How much have Republican passed tax cuts for the ultra-wealthy added to recent federal deficits?
According to American Progress.org The Bush and Trump tax cuts are “Primarily Responsible” for the increasing federal debt.
Without the Bush and Trump tax cuts, debt as a percentage of the economy would be declining permanently.
If not for the Bush tax cuts4 and their extensions5—as well as the Trump tax cuts6—revenues would be on track to keep pace with spending indefinitely, and the debt ratio (debt as a percentage of the economy) would be declining. Instead, these tax cuts have added $10 trillion to the debt since their enactment and are responsible for 57 percent of the increase in the debt ratio since 2001,
Tax cuts initially enacted during Republican trifectas in the past 25 years slashed taxes disproportionately for the wealthy and profitable corporations, severely reducing federal revenues.
On the Bush Tax cuts:
As a result of the massive tax cut, the CBO projected that revenues would no longer keep up due to being cut so drastically and, as a result, the debt ratio would rise indefinitely.
Despite the rhetoric of runaway spending, projections of long-term primary spending have decreased, but projections of long-term revenues have decreased vastly more.
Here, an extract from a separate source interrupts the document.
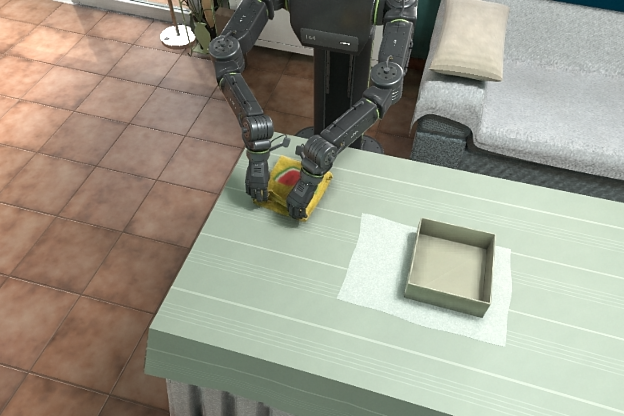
The United States does not have a high-spending problem; it has a low-tax problem.
It is tax cuts that have caused the dramatic increase in primary deficit projections.
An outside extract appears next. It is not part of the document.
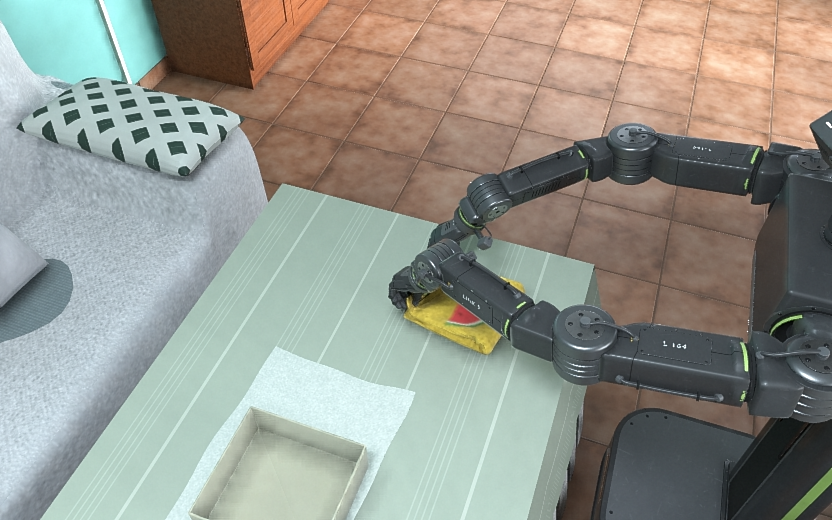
These changes led to a significantly more regressive tax code than existed before the Bush tax cuts were enacted, and one that brought in vastly less revenue.
The 2017 changes also largely benefited the wealthy, once again making the U.S. tax code significantly more regressive.27
Taken together, the Bush tax cuts, their bipartisan extensions, and the Trump tax cuts, have cost $10 trillion since their creation and are responsible for 57 percent of the increase in the debt ratio since then.
Conclusion
A series of massive, permanent tax cuts have created large federal budget primary shortfalls and continue to exert upward pressure on the debt ratio. In other words, the current fiscal gap—the growing debt as a percentage of the economy—stems from legislation that cut taxes, disproportionately for the very rich. While it is true that the Great Recession and legislation to fight it, along with the costs of responding to the health and economic effects of COVID-19, pushed the level of debt higher, these costs were temporary and did not change the trajectory of the debt ratio. If Congress wants to decrease deficits, it should look first toward reversing tax cuts that largely benefited the wealthy, which were responsible for the United States’ current fiscal outlook.
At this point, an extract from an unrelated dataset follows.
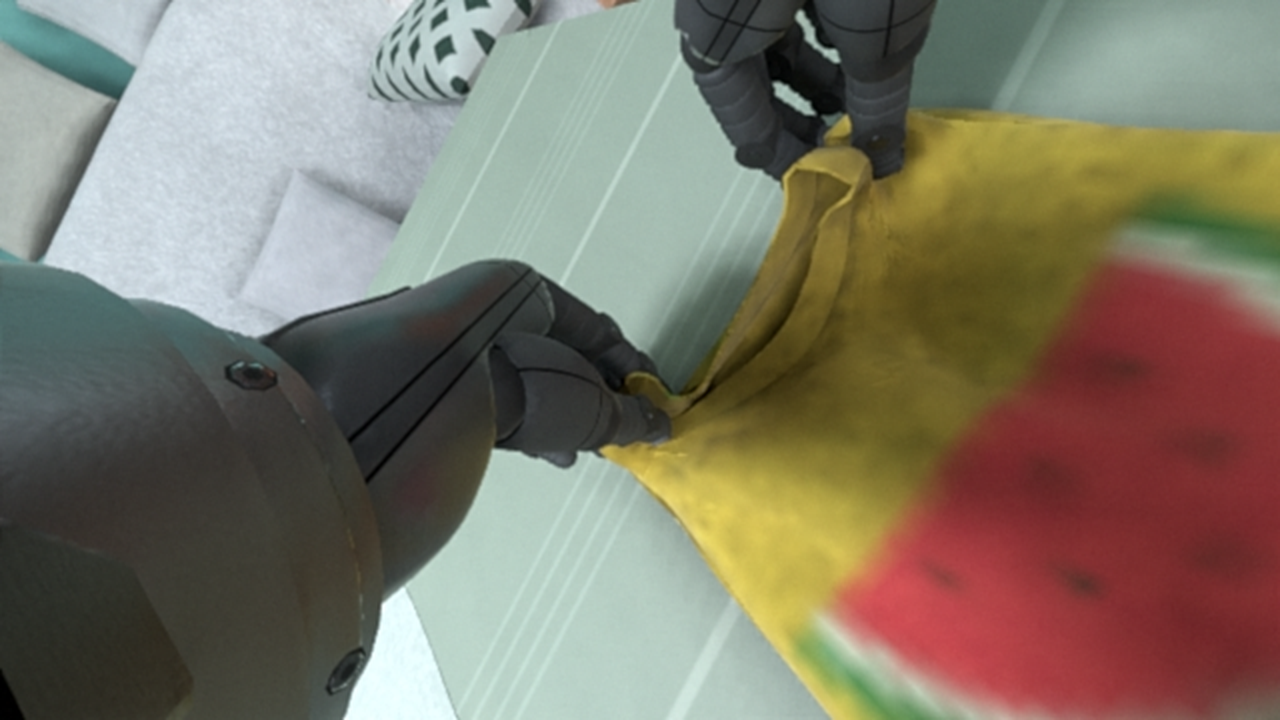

The American Progress.org report also looks at Reagan’s substantial contribution to our rising federal deficits, and the Clinton effort to claw back some of that lost revenue (about 50%). It is well worth the read.
The Republican insistence on only focusing on spending cuts, completely ignores what is really driving the federal defects higher: The Republicans’ Tax Cuts for the Wealthy.
Republicans’ bad faith behavior shows beyond any doubt that they only represent the interests of their billionare donors, and giant corporations.